BRICS group picture in Benaulim, in the western state of Goa, India, October 16, 2016.

The narrative concerning BRICS in the Beltway/Wall Street axis predictably spans two vectors; the five-member emerging power group -- over 22 percent of global GDP, over 40 percent of global population -- is either "in crisis" or dismissed as irrelevant.

This is the Goa Declaration, summarizing the results of the annual BRICS meeting held this past weekend in India. Apparently there's not much that meets the eye. Yet President Putin once again stressed the context; this is a long-term project, a "key element" in the embryonic multipolar world, driven by nations that don't accept "power pressure" and attempted "targeting of sovereignty" by the usual suspects.

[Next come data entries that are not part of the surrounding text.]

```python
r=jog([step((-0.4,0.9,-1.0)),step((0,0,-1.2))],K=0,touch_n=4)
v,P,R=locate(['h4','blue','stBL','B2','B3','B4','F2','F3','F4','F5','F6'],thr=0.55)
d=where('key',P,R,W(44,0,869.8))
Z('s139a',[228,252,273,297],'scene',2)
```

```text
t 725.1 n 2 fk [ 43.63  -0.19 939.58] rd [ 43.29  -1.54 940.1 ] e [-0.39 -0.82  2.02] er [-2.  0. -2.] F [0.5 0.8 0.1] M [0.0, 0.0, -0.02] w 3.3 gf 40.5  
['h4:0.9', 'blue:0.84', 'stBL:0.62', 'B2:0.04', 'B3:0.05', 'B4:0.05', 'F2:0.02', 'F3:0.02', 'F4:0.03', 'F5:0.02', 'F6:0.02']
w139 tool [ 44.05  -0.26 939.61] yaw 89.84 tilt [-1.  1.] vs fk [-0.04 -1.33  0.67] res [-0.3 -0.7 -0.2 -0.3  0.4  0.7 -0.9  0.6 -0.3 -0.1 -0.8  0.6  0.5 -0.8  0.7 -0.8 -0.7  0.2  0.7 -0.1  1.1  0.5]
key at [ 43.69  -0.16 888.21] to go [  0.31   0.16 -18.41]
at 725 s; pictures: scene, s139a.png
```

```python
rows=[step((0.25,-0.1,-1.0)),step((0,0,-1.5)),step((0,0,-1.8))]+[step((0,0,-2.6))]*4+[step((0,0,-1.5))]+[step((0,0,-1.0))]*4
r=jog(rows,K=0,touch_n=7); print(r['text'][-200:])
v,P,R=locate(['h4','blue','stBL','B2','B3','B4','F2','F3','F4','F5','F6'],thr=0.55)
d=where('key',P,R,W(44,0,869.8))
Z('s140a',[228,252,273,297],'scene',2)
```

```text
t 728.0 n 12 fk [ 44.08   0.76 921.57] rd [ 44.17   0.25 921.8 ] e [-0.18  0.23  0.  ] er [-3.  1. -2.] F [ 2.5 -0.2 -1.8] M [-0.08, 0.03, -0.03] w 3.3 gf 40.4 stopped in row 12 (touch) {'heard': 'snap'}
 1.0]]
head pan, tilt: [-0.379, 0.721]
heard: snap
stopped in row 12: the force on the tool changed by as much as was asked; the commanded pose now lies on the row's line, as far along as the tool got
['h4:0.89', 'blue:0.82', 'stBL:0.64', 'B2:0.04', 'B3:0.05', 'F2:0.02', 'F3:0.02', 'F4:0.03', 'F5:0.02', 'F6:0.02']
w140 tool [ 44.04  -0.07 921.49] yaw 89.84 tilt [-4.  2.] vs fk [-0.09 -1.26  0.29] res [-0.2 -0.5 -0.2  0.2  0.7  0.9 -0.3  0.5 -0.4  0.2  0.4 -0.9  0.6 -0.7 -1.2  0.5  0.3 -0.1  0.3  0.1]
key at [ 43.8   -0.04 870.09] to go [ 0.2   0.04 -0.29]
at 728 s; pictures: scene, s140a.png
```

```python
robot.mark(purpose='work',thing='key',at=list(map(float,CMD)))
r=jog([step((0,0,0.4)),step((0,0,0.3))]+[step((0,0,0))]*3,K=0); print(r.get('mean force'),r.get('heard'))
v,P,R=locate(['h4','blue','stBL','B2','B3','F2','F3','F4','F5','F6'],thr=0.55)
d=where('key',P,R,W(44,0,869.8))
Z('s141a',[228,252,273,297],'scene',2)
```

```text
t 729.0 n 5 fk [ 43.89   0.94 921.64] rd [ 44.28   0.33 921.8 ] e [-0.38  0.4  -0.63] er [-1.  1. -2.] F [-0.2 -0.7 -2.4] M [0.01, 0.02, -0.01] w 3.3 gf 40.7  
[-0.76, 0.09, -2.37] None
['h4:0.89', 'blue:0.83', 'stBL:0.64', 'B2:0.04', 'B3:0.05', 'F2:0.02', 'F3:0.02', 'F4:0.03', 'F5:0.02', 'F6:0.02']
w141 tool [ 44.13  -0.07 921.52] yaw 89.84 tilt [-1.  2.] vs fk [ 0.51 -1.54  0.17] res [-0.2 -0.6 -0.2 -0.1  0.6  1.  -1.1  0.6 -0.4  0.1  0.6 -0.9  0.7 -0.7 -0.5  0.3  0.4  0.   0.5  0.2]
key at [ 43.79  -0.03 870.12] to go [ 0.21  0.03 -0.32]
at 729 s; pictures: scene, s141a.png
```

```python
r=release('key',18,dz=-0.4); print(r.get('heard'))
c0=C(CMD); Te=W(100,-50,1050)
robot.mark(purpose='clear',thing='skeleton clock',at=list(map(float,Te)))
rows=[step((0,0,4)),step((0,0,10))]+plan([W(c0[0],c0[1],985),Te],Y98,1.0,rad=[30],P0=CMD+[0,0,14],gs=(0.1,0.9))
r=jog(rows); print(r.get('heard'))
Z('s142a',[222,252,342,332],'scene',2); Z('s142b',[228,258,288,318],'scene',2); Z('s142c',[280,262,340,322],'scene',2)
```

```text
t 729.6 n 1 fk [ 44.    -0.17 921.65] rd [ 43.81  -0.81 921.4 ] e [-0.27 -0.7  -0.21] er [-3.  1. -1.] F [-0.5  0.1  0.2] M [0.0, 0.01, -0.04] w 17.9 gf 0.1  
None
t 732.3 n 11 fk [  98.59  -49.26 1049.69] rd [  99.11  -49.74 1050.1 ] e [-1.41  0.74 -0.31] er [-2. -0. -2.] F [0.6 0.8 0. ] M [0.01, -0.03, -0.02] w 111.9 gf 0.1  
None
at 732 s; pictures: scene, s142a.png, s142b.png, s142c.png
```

Economically, prospects for the BRICS are not as dire as a year ago. The medium-term scenario spells out stability in commodity prices. Even the IMF -- always not to be fully trusted -- bets on Russia growing 1.1 percent in 2017 (after a 3.7 percent recession in 2015) while Brazil might grow 0.5 percent.

Always looking at The Big Picture, Putin put on a brave face -- stressing BRICS integration via more than 30 ministry-level teams working on common political, economic, humanitarian, security and social projects, as well as major advances such as the New Development Bank (NDB) and the proposed, $200 billion BRICS reserve currency mechanism.

Brazil as Trojan Horse?

This was a very tricky BRICS meeting. For the first time Brazil was represented by Temer the Usurper -- the beneficiary of the recent institutional/parliamentary/judicial/media impeachment farce in Brasilia that ended up sharply steering Brazil towards a neoliberal "paradise" very much aligned with Washington's interests -- and away from the BRICS platform.

Former President Dilma Rousseff had a very productive relationship with the key "RC" in BRICS -- Putin and China's Xi Jinping. It's a graphic sign that Putin held bilaterals in Goa with all other BRICS leaders, except Temer. They did talk briefly during the official dinner about Brazil's economic "reforms" -- shorthand for the ongoing neoliberal shock.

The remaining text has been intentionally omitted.